Last but not least, Keynseianism did not successfully manage the crisis: it returned in full force in the late sixties and blossomed in the seventies.  The return of the crisis was what made the shift away from Keynesianism to neo-liberalism and globalism necessary for the bourgeoisie.  Doing so was the only way in which the bourgeoisie could continue to profit in decomposing capitalism.  This fact lays bare the real nature of globalization.  It is not some sort of "rupture" with the past, but in fact a deliberate a considered revision of state capitalist policy.

An internationalist perspective

Clearly, globalist policies represent an attack on the working class.  In the metropolis, globalism means plant closures, layoffs, wage reductions, and other attacks on living conditions meant to reduce the portion of revenue that goes toward wages and thus maintain profitability.  In the developing countries, globalism means vicious exploitation, the workers in these countries lacking the safety nets that the workers in the metropoles won for themselves during capitalism's ascendance, and which capitalism is trying to destroy.  Thus, even though globalism does not represent anything fundamentally new, in the sense that it is merely another in a long line of state capitalist strategies for managing the economic crisis, it is necessary for revolutionary minorities to formulate a theoretical response, just as the working class finds it necessary to mobilize in defense of its living conditions.  In doing so it is important to guard jealously the traditional internationalist principles of the Communist Left: no compromise with participators in bourgeois government or cheerleaders for imperialist war.  It is on this basis that the ICC denounces as bourgeois mystifications the World Social Forum and its offspring, the major "anti-globalist" forces in existence today, even as it intervenes in order to rescue some of the individuals who are there searching for a revolutionary perspective against capitalism.

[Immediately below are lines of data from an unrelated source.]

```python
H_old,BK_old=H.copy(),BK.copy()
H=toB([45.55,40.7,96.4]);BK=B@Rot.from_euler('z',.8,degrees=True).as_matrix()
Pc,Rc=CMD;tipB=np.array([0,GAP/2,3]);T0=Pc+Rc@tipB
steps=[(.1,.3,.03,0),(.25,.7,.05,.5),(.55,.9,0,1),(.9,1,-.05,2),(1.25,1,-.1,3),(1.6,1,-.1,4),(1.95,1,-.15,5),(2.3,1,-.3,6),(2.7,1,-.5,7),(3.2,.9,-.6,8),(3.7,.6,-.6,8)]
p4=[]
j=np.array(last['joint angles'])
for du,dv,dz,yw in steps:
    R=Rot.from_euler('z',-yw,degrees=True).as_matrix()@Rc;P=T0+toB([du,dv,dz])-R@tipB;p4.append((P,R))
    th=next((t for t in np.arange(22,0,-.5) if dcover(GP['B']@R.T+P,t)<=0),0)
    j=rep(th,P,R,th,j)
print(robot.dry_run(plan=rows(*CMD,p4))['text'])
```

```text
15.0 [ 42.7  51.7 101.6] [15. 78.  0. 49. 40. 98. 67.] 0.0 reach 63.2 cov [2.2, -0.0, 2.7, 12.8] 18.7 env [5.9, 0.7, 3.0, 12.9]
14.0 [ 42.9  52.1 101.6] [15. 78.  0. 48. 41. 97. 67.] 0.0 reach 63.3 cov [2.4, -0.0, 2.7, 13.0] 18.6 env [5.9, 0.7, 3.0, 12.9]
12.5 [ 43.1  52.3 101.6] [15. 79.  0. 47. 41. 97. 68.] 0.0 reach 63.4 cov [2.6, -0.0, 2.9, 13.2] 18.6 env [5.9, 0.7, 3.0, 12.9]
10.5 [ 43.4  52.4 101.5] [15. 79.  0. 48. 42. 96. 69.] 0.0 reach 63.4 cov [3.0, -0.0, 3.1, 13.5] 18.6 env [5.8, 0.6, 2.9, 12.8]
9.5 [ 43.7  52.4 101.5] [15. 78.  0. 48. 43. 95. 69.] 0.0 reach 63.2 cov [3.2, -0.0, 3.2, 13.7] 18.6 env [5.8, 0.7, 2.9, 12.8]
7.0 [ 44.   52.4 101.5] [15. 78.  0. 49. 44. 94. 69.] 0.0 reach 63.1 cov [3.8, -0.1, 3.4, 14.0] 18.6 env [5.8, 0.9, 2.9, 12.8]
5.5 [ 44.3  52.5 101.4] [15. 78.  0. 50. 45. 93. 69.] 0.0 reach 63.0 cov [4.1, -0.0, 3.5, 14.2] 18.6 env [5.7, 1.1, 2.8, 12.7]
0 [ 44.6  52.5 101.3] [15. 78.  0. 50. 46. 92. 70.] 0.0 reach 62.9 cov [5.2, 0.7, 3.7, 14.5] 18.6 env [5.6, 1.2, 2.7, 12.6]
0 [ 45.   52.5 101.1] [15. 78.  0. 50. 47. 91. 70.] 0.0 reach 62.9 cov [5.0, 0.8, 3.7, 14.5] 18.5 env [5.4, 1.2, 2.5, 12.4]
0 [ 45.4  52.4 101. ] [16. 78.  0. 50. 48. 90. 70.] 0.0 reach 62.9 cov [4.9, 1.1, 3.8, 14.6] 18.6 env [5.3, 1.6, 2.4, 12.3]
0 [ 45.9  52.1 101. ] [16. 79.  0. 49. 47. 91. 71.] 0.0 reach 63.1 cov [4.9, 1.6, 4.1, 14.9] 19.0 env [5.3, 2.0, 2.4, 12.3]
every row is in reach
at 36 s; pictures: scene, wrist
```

It is also on this basis that revolutionaries must intervene in the open class struggle, in order to combat the nationalist, anti-immigrant, and racist attitudes with which capital tries to derail workers' struggles.  However, it is important to recognize that just as globalism represents a material attack on workers' living conditions and just as its fraternal twin, anti-globalism attempts to derail their response onto nationalist grounds, the open identification of capital as an international relation represents an opportunity for the working class.  Just as capital is international, so is the working class, and the open identification of one leads to the realization of the other.  The proletariat's response to globalization must be and can only be the defense of its living conditions, the linking up with other workers, that is, the international class struggle.